Which ties back to the answers his readers are sharing with him. They’re exploring these topics together. I like this idea for discovering your creative outlet. Mark has a unique voice. That’s his talent. And his quest is to discover where he’ll apply it.

Most of his readers write back saying they go to work, go home and then just watch TV. I can understand this. It’s sad. It’s escapism. But it’s also not. It’s also the root of information overload and attention obesity.

We’re choking on the stories we hear from the news and our circles. It’s hard to turn it off.

But there’s a way to combat this. (Not just the information overload, but the general feeling of hopelessness and meaningless that comes with, too.)

I kept asking Mark, “What’s a good way to increase hope?”

He’s still thinking about it. And that’s why this interview is so good. It’s not full of answers, pre-planned and ready. It’s full of questions and confusion. We’re discovering.

Here’s what I learned from Mark Manson about hope vs. hopelessness and the root causes of loneliness, suffering, meaninglessness, etc.:

PROBLEM: Life gets mundane

SOLUTION: Get a skill

This goes back to Mark’s readers. When they tell him their loop (work, home, TV), he asks them if there’s a skill they want to develop.

This ties into positive psychology. The feeling of progress and improvement play a role in our daily sense of joy.

I always tell people to do two things to find “purpose” or love or a place to start over:

  1. Go to a bookstore and find a section where you’d want to read every book in the genre.
  2. Look at what you loved at 10 years old and see how it’s grown for you. Are there ways you can pick this love back up in your adult life?

PROBLEM: Awareness

SOLUTION: Experiment with an “attention diet”

“The world has always been incredibly complex—way more complex than any single person can understand. But I think our awareness of the complexity is harming us psychologically,” Mark said.

He wrote an article, “Six Things People Should Give Fewer Fucks About.” And you can read it yourself, but some of the things listed were terrorism, artificial intelligence killing everyone, saving the children. It’s a great article. Because it gets you into the mindset of wondering ‘What should I care about less?’

That’s why I started my attention diet years ago.

Here’s an exercise. Practice not paying attention to certain things and replacing it with something you value more.

For example: Trump or push-ups? Trump or a new book?

Another solution Mark gives is to just look locally. “People consistently underestimate the importance of their local politics and how much influence they have,” he said.

I practice hyper-localism. I want to know who can I help right now who’s right in front of me. Maybe it’s you.

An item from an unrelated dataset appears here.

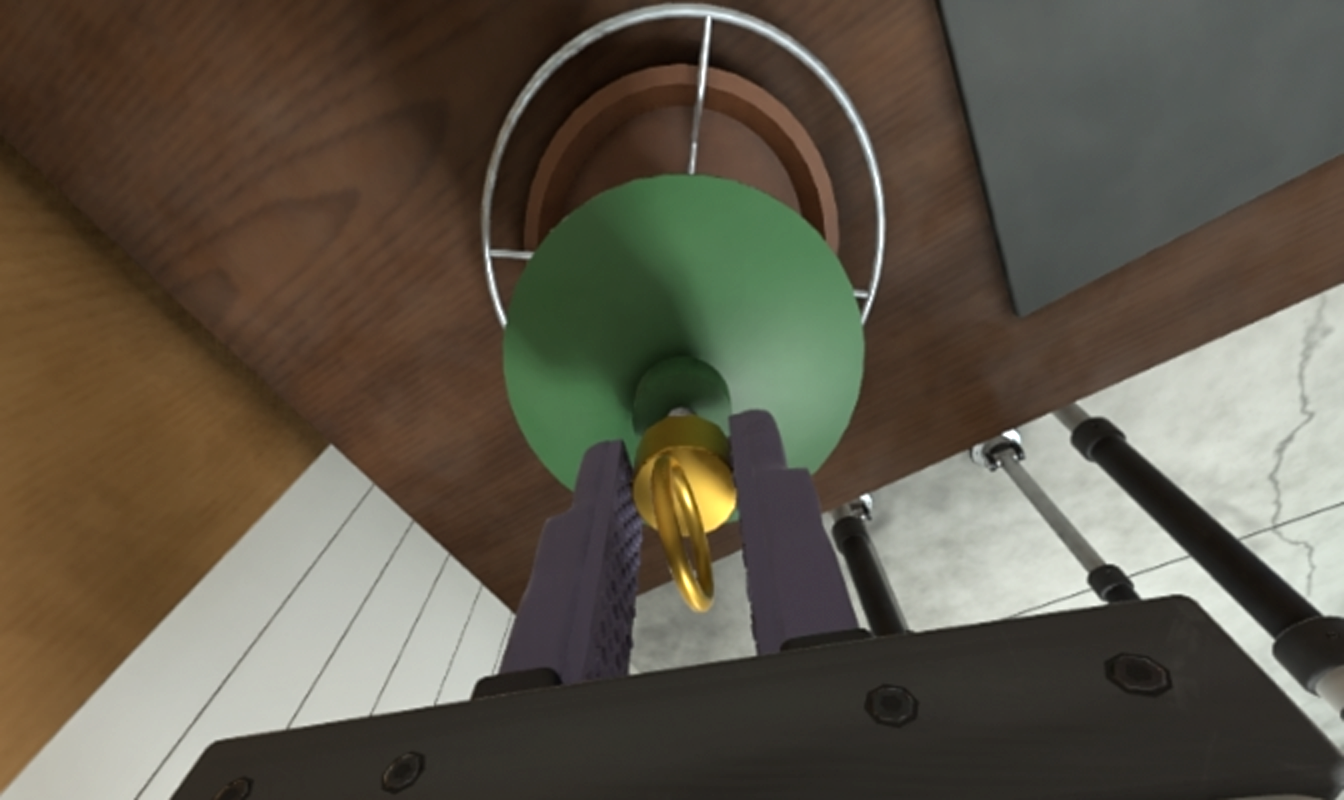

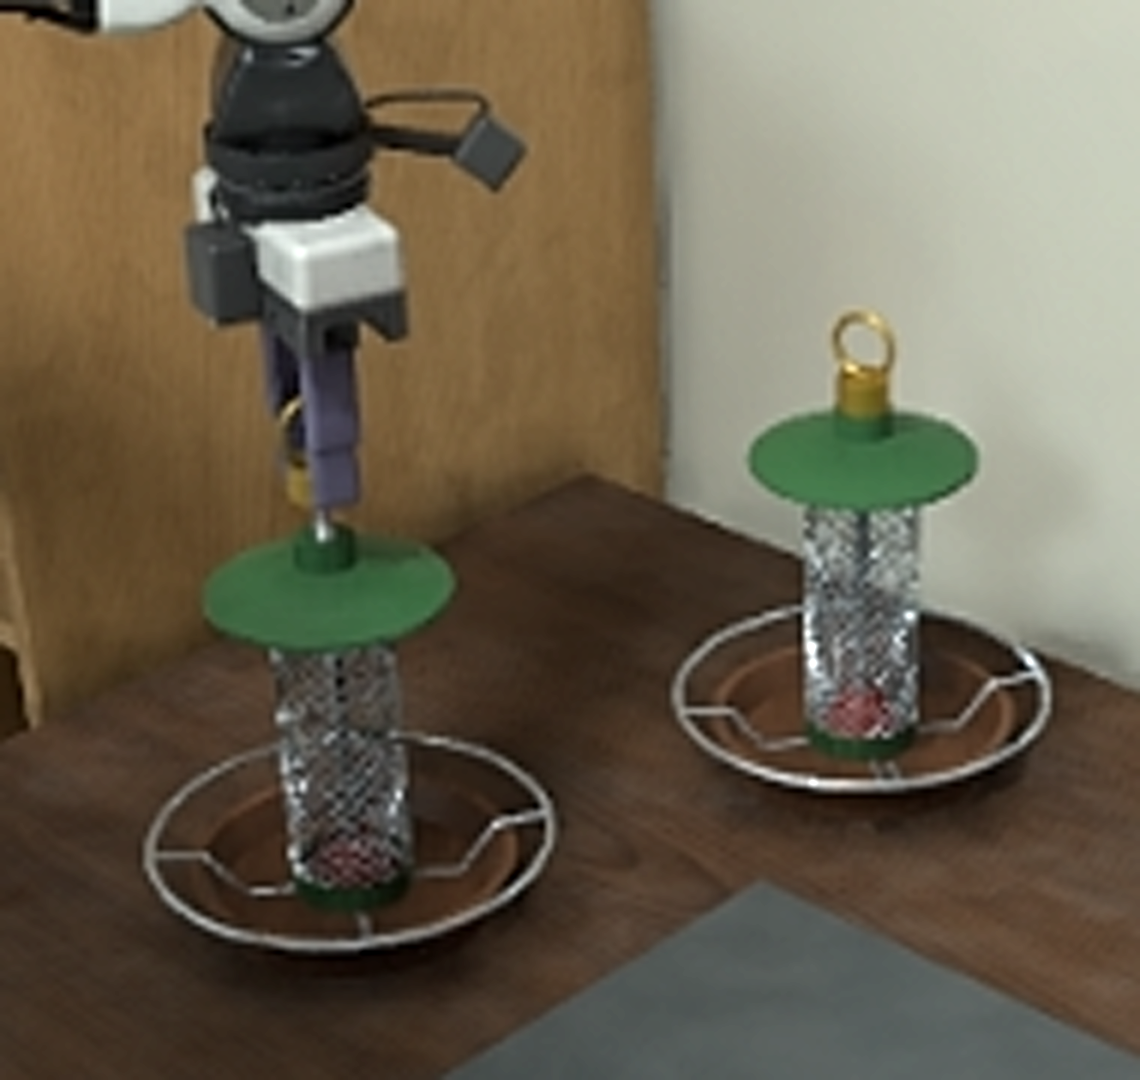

PROBLEM: We’re afraid of missing out, or we’re afraid we’re not doing enough

SOLUTION: Find out what you want to say “yes” to and what you want to say “no” to

You don’t have to start changing your behavior yet. You just have to start by knowing what you like and don’t like. you have to come up with a formula for how much time something will take and what it’s worth.

“It’s hard because part of that skill is having an accurate perception of the value of your own time,” Mark said. “Some people have trouble saying ‘yes,’ some people have trouble saying ‘no.’”

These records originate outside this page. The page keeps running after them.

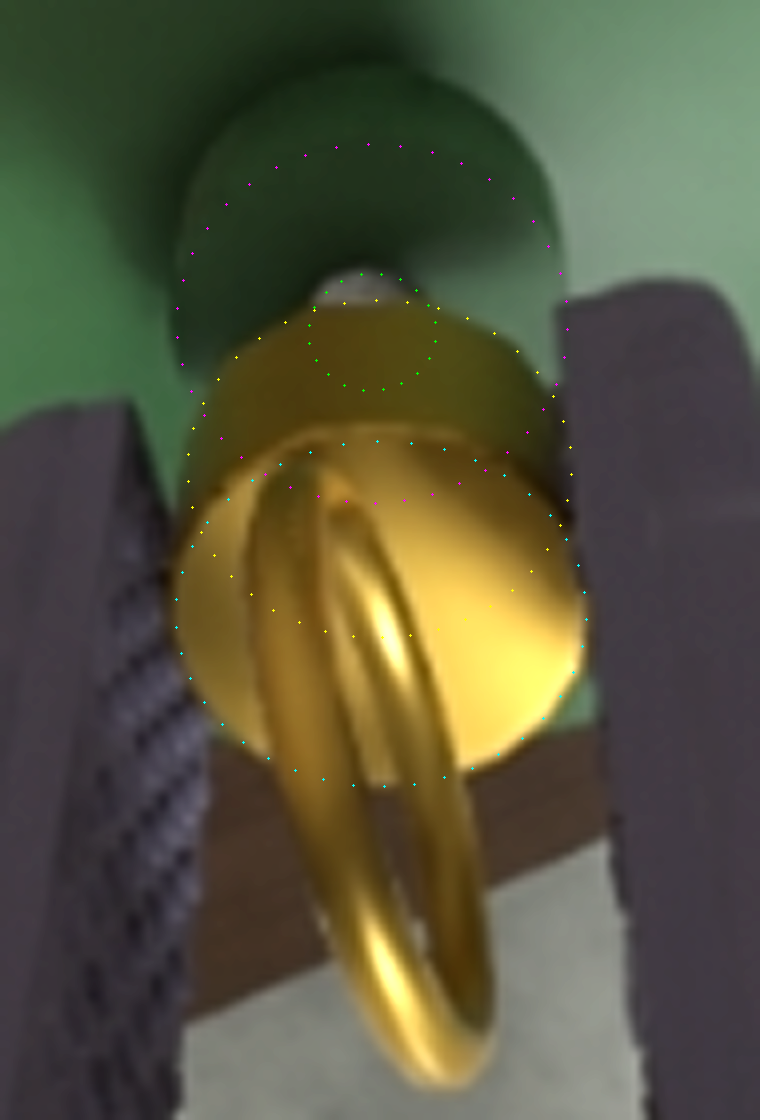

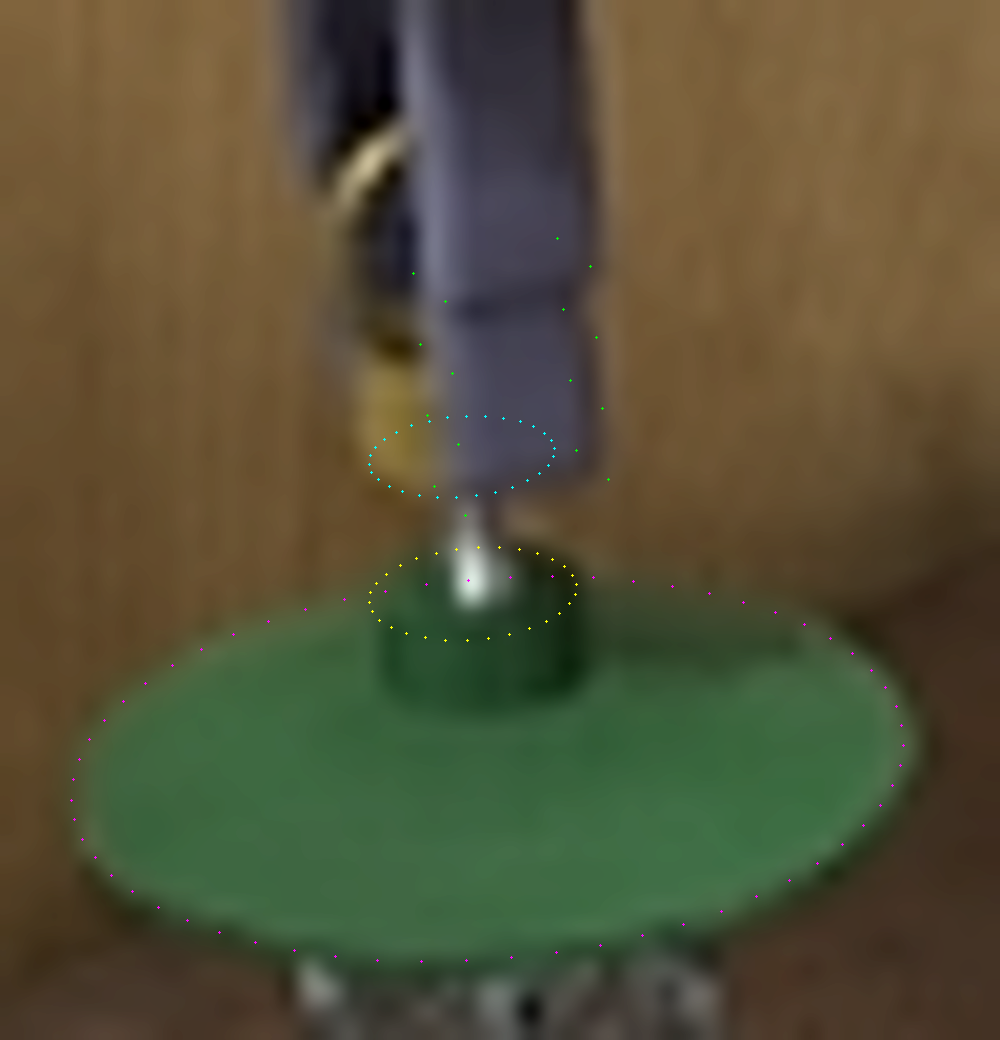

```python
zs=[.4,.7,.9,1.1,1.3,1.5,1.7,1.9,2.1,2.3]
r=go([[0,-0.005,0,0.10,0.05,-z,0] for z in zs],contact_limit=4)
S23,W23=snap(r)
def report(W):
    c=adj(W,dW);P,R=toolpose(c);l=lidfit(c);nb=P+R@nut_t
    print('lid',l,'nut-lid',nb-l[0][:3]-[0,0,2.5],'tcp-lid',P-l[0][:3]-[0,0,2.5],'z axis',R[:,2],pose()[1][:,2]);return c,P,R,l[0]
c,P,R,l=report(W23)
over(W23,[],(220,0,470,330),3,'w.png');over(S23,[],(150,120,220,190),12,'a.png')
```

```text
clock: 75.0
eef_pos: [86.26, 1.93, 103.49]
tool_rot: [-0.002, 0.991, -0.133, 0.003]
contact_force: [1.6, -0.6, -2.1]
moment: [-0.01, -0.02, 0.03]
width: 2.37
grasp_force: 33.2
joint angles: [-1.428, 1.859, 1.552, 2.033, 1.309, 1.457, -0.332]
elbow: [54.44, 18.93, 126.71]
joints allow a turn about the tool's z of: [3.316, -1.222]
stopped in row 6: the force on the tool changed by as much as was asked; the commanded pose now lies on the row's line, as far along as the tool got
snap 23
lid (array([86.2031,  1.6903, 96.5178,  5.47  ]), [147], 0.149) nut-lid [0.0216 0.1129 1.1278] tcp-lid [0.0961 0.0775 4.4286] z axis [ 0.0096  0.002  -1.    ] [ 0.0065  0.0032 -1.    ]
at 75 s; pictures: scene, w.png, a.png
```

So I came up with a chart.

It looks like an upside down smile.

On the left hand side is “yes.” On the right hand side is “no.”

In this chart, “yes” is equal to zero. Because nobody’s asking you do things. But then you start getting offers. And opportunities.

Let’s say you started a blog or a YouTube channel and now people want to talk to you. At first, you start to say “yes.”

When I first started writing, I’d write for any site that asked. I went on every podcast. I would speak at any conference. But then I got to a point where the “yes”s start to turn into “no”s.

And that might sound crazy. But it’s the principle of scarcity.

When time is scarce, you have to say “no” more times than “yes.” But if you’re depressed and you want to live and you want to feel connection, then “yes” has to win. Until you can start to say “no” again.

Hope and hopelessness fluctuate. Your mind is a machine. What you feed it, it becomes.

These steps are all important. But I think the most important one I learned is to have a vision of the future. That’s what hope is. And progress is perfect.